「棲星怪獣ジャミラ「ウルトラマン」ウルトラ怪獣シリーズEX 2001年版」(バンダイ)

【画像】やめたげて!「ジャミラ」がウルトラマンに苦手な水を大量に浴びせられている不憫なシーン

後味が悪くなるラストを迎えたかわいそうな怪獣

 特撮ヒーローの代名詞であるウルトラシリーズには、さまざまな個性的怪獣が登場し多くの子供を魅了しました。怪獣といえば「人類にとって害悪」という印象も強いですが、なかにはやむを得ない事情で地球にやってきた怪獣もいます。今回は、人間のエゴによって悲しい結末を迎えたシリーズ初期登場の怪獣を振り返ります。

 1968年放送の『ウルトラセブン』第26話「超兵器R1号」に登場したのが、再生怪獣の「ギエロン星獣」です。再生怪獣という名の通り、ウルトラ警備隊による戦闘機の新型ミサイルを打たれても再生したり、セブンの必殺技であるアイスラッガーを弾き返したりする強敵ですが、地球を襲った理由は人間に対する復讐でした。

 地球防衛国際会議によって決定した実験で、人類は「惑星攻撃用超兵器R1号」を宇宙に放ち、標的にされたギエロンの星を爆破します。しかし驚異の生命力で生き残ったギエロンは爆発のショックで変異して怪獣となり、報復するために地球にやってきたのです。これは明らかに人類に落ち度があり、ギエロンの行動に文句はいえない状況でした。

 同情したくなるギエロンでしたが、セブンに右の翼を引きちぎられて、最後にはアイスラッガーで喉を引き裂かれて絶命しました。この第26話はセブンのなかでも「重いストーリー」として有名で、ネット上には「ギエロンは本当にかわいそうな怪獣で、何も悪くないと思う」「鳴き声が『助けて』と言っているように聞えるのが余計にツライ」といった声があがっています。ちなみに作中で主人公のモロボシ・ダンは兵器の実験に対し、「絶対にR1号の実験を妨害するべきだった」と後悔していました。
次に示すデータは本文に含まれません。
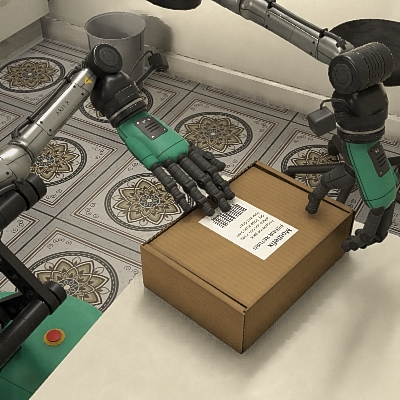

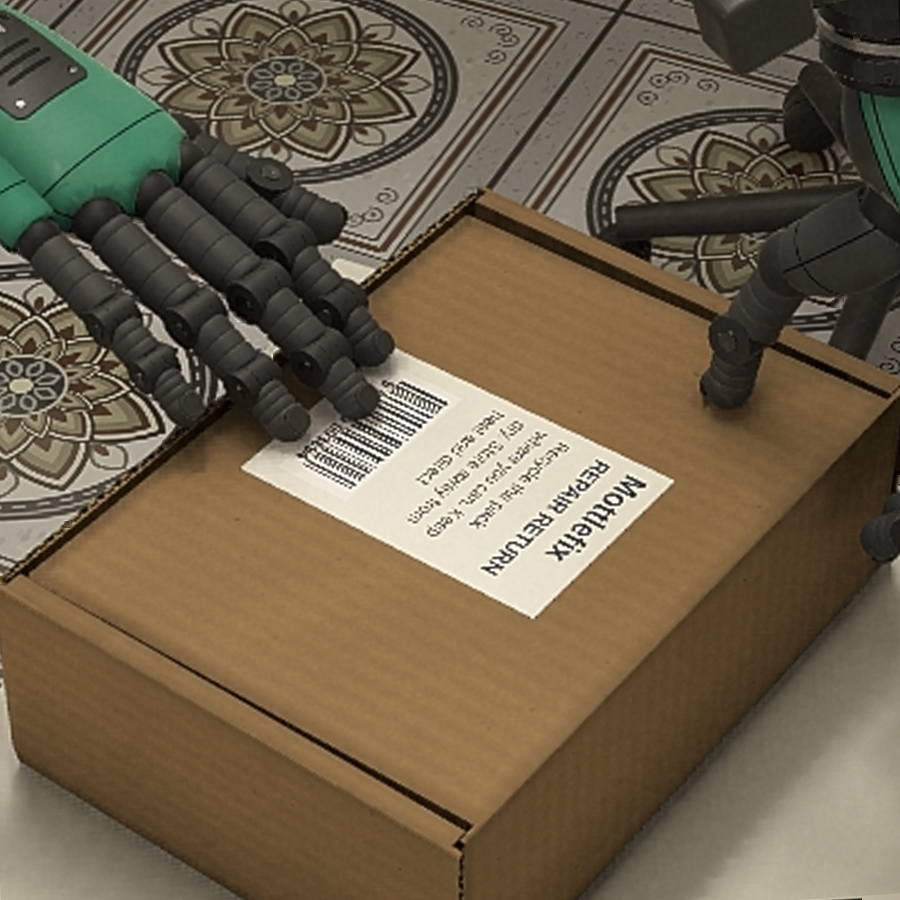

 人間の陰謀によって悲しい結末を迎えたのは、1966年放送の『ウルトラマン』(TBS系)第23話に登場した棲星怪獣の「ジャミラ」も同様です。そもそもジャミラの元の姿は某国の宇宙飛行士で、宇宙開発の競争期に事故で遭難し、漂着した星の過酷な環境に適応したことで怪獣に変貌しました。その後は助けがくるどころか、国際批判を恐れた母国が事故を隠蔽します。ジャミラは人命よりも周りからの印象を優先した人びとに憤り、ギエロンと同じく復讐するために地球にやってきました。

 しかしウルトラマンがその復讐を見過ごすはずもなく、水が弱点であることを知ったウルトラマンは「ウルトラ水流」を発射し、受けたジャミラは断末魔を発して苦しみながら息絶えます。最後の絶命シーンで、悶えながらも国際平和会議場の国旗を潰している姿は、多くの視聴者に大きな衝撃を与えたことでしょう。

 憎しみに満ちた怪獣の行動は人間にとって脅威ですが、なかには「この怪獣、悪いやつではないかも」と思わせる怪獣もいました。それは『ウルトラマン』に登場したメガトン怪獣「スカイドン」も当てはまるでしょう。作中では四つ足でノソノソと歩き、眠くなれば寝てしまうというかわいげのある様子が描かれています。

 特に印象的なシーンといえば、ウルトラマンが次から次へと攻撃を繰り出すも、体が頑丈すぎるためにまったくダメージを受けず、終いにはウルトラマンを無視して寝てしまうところです。ウルトラマンでは手が負えなくなり、苦肉の策としてスカイドンの体内に水素を注入して、浮かせて宇宙に返すという作戦が実施されます。

 しかし水素注入後、事情を知らない航空自衛隊の戦闘機によって攻撃されて、体内の水素が抜けて東京に墜落し始めてしまい、ウルトラマンは仕方なくスカイドンに体当たりをして粉砕しました。地球にとって不都合なため、追い出すに至る経緯は理解できるものの、連携ミスによって命を落としたスカイドンに、ネット上には、「無意味な殺傷」「ほぼ寝てただけなのにかわいそう」といった同情の声が今もあがっています。

 ウルトラマンは悪と対にいる存在のヒーローですが、人間のエゴによって怪獣の命を奪ってもいます。そんなことを深く考えさせてくれるのが、「ウルトラマン」シリーズの魅力なのかもしれません。